The failure of these images, however, is only apparent when judged from the point of view of modern science. In light of Estienne’s sixteenth-century humanist context, a different interpretation becomes legible. Whereas modern anatomy focuses on body parts, often literally removed from their context, and modern pornography focuses a relentless gaze on parts and actions similarly divorced from human experience, the figures in De dissectione are emphatically immersed in a context that is at once religious, artistic, philosophical, and erotic. In this essay I will argue that this contextualization, disturbing as it may seem, allows us a glimpse of the erotic role of vision and transformation in Renaissance notions of creativity.

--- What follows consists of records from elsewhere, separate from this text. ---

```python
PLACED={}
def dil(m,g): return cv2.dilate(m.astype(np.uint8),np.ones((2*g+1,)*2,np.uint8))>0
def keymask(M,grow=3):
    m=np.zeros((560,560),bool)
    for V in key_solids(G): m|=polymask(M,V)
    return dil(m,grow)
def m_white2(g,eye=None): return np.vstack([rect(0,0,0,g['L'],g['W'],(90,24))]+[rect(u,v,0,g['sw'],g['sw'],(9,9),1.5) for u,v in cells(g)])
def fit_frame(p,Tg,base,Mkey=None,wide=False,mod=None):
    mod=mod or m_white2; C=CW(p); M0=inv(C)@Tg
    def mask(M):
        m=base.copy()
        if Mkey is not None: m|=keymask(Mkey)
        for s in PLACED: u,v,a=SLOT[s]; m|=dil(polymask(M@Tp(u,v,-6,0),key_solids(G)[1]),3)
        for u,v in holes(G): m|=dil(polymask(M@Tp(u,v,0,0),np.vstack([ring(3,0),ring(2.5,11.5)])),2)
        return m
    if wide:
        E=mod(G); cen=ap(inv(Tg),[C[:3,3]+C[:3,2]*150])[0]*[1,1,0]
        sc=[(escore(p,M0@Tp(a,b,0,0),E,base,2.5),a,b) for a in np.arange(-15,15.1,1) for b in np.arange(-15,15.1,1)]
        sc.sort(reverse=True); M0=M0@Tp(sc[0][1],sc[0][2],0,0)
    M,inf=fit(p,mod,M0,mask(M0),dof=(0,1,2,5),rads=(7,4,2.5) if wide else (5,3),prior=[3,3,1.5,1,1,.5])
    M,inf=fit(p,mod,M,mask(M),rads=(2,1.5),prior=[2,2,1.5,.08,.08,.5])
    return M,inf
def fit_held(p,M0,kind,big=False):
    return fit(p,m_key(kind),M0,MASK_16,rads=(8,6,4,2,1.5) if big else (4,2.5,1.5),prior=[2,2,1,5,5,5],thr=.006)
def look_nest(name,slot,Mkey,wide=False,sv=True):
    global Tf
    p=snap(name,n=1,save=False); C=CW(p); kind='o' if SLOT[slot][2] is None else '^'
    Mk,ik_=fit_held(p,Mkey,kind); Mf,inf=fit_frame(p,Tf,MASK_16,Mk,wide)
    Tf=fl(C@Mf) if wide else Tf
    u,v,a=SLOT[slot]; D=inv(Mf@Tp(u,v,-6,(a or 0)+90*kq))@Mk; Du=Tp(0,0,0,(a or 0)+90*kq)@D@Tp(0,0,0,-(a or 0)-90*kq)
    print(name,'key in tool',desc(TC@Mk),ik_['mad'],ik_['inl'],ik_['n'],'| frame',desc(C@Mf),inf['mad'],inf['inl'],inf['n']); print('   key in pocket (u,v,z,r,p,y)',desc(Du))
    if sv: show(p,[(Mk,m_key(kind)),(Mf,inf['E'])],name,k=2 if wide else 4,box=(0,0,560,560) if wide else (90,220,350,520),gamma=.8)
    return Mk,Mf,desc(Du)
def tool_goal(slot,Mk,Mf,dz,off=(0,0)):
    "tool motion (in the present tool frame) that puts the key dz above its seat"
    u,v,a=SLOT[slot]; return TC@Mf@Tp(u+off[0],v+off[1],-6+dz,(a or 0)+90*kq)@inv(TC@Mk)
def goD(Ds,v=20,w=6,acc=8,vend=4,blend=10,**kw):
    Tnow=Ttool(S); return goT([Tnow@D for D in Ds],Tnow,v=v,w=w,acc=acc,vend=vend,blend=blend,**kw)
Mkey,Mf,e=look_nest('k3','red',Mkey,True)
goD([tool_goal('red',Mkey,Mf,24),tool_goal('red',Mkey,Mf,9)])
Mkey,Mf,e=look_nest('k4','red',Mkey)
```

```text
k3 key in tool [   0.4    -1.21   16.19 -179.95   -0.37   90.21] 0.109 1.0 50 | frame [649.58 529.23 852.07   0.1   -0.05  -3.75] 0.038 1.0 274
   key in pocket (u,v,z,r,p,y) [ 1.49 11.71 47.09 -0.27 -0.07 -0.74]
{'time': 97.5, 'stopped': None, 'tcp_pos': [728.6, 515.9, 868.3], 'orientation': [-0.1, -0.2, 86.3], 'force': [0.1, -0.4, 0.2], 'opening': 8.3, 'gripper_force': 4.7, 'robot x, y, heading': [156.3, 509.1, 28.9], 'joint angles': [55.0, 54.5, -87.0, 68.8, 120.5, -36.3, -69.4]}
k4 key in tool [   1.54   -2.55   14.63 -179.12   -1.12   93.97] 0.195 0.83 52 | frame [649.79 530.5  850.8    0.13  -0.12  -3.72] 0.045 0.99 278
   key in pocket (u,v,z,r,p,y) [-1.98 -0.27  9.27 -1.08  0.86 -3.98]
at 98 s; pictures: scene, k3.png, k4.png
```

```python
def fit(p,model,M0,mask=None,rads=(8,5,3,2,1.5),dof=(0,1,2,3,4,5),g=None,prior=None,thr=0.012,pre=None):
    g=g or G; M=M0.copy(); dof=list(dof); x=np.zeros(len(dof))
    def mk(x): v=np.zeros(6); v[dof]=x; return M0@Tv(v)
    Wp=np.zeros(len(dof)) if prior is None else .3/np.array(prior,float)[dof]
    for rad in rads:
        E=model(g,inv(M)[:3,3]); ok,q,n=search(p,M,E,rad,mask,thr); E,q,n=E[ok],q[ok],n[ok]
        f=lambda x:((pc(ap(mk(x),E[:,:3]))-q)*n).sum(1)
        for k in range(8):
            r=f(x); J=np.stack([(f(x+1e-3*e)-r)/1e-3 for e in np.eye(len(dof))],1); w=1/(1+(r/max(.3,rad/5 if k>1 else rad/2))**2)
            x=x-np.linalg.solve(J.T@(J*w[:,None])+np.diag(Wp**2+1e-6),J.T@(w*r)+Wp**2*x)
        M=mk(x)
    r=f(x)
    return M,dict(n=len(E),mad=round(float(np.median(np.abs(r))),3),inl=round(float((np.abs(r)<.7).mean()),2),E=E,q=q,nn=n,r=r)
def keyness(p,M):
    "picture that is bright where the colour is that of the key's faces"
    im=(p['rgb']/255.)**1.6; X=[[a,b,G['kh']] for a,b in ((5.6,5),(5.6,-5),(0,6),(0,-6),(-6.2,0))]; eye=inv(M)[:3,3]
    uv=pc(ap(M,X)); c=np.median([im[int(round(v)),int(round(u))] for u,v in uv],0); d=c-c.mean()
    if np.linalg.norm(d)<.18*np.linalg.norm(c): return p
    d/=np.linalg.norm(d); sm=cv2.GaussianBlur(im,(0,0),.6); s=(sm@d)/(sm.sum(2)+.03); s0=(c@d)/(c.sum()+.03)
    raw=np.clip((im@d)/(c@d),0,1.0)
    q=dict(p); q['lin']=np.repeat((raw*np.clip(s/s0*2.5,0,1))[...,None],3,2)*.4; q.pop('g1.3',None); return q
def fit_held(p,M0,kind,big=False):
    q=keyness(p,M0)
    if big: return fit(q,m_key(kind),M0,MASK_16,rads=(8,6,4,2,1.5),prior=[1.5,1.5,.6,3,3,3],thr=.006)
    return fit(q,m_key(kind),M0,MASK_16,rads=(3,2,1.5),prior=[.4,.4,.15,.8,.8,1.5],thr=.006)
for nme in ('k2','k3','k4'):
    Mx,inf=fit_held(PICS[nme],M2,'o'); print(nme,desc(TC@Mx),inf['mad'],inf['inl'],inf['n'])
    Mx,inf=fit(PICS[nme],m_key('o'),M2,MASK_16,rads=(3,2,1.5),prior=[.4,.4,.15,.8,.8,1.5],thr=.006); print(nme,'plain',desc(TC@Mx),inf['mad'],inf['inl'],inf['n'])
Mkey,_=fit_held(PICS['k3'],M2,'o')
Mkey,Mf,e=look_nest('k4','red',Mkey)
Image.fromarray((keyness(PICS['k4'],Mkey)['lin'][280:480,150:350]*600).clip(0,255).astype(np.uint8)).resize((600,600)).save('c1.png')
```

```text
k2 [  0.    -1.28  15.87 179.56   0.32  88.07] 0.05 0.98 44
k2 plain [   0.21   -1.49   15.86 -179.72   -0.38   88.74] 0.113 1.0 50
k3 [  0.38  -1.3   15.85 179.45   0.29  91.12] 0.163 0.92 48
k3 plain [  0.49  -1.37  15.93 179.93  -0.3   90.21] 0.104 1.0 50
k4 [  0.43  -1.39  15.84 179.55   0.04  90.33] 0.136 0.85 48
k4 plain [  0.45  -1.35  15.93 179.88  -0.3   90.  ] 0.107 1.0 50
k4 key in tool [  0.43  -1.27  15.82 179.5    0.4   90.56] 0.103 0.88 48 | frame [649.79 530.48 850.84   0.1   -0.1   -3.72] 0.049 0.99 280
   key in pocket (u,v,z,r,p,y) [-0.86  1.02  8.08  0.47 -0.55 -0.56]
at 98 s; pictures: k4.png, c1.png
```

Charles Estienne was born in 1504 into the French Renaissance’s most prominent family of printers. His father Henri, brother Robert, and nephew (also named Henri) printed hundreds of translations and commentaries that set standards for French scholarship, typography, and orthography. Their works included influential texts on the Greek, Latin, and French languages; the authoritative New Testament; and the complete works of Plato. While studying classics in Padua in the 1530s Charles became interested in medicine and botany, and he subsequently studied Galenic medicine in Paris as a classmate of Vesalius.7 As a medical doctor Estienne lectured on anatomy in Paris, as a printer he published over a hundred works, and as a scholar he produced a varied oeuvre including texts on ancient and modern agriculture, clothing, and a road-guide to France.8 His two monumental projects were an influential eight-hundred page encyclopedia on the ancient and biblical world entitled Dictionarium historicum, geographicum, poeticum; and the enigmatic De dissectione, in Latin and later in French.9 Estienne became King Henry II’s printer in 1551 and under royal privilege edited and published the complete works of Cicero using the text established by his brother Robert.10 While Robert was exiled from Catholic France to Calvinist Geneva, Charles ran into financial difficulties and died in 1564, imprisoned for unpaid debts.11


In the absence of a patron, Estienne was author and publisher of De dissectione throughout its fifteen-year gestation. It was the most expensive work from the famed press of Estienne’s stepfather Simon de Colines, and its printing was nearly complete in 1539 when its publication was delayed by a lawsuit between Estienne and surgeon–illustrator Estienne de la Rivière.12 As such, although published in 1545, two years after Vesalius’ De humani corporis fabrica, Estienne is considered Vesalius’ contemporary or forerunner.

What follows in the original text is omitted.